Harding says NHS test and trace is judged by many metrics.
One target is for 80% of people testing positive to be reached so they can be asked about their contacts. She says the service is reaching 83.3%.
And it is meant to reach 80% of close contacts. And it is reaching 86.6% of close contacts where contact details have been provided, she says.
But she accepts that reducing the end-to-end time taken is important.
Updated
Clark says the PM’s target was for 24-hour turnaround. Yet Harding is quoting next day turnaround. What are the figures for 24-hour turnaround?
Harding says they focus on next day turnaround. Otherwise they would be giving people results in the middle of the night, she says.
Clark quotes the 24-hour figure - 33.3%. (See 11.49am.) He says 24-hour turnaround is important. The government’s Scientific Advisory Committee for Emergencies said test results had to be delivered quickly. The sooner they are delivered, the sooner those being tested, and their contacts, can be asked to self-isolate.
Updated
Labour’s Graham Stringer goes next.
Q: How did you become interim executive chair of the National Institute for Health Protection? (This is the body replacing Public Health England - Harding holds this post alongside being head of NHS Test and Trace.)
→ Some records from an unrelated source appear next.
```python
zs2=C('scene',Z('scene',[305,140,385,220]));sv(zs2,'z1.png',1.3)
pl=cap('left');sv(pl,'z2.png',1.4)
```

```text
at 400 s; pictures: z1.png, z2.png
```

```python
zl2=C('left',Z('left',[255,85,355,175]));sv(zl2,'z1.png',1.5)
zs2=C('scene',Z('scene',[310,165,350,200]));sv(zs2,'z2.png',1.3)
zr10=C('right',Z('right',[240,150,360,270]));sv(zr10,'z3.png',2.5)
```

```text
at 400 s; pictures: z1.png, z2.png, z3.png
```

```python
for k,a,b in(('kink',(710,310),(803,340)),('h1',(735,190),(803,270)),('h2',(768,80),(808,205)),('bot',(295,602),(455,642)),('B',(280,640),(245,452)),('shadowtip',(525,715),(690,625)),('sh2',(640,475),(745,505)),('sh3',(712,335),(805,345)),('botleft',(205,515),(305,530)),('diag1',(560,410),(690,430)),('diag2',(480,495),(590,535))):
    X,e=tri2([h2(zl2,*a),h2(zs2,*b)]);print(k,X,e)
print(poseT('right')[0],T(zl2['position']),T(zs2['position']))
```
Harding says she did not apply. She was asked to do this job. And she accepted because she wanted to serve her country. She is working unpaid, she says. And she says a permanent chair will be appointed.
Clark says the PM promised in June that there would be 100% turnaround within 24 hours.
Harding says they have mostly delivered 90% next day turnaround.
Q: The figure for home test kits is 9%.
Harding says she is quoting figures for in-person tests. Home tests have always taken longer, because kits go into the post.
She says they have been prioritising in-person tests because they can be processed more quickly.
Q: At one point ministers suggested home tests were the solution?
Harding says that made sense at the time, but in-person testing is faster.
Updated
Harding says test results are taking “slightly longer than usual”, as today’s figures showed. (See 11.49am.)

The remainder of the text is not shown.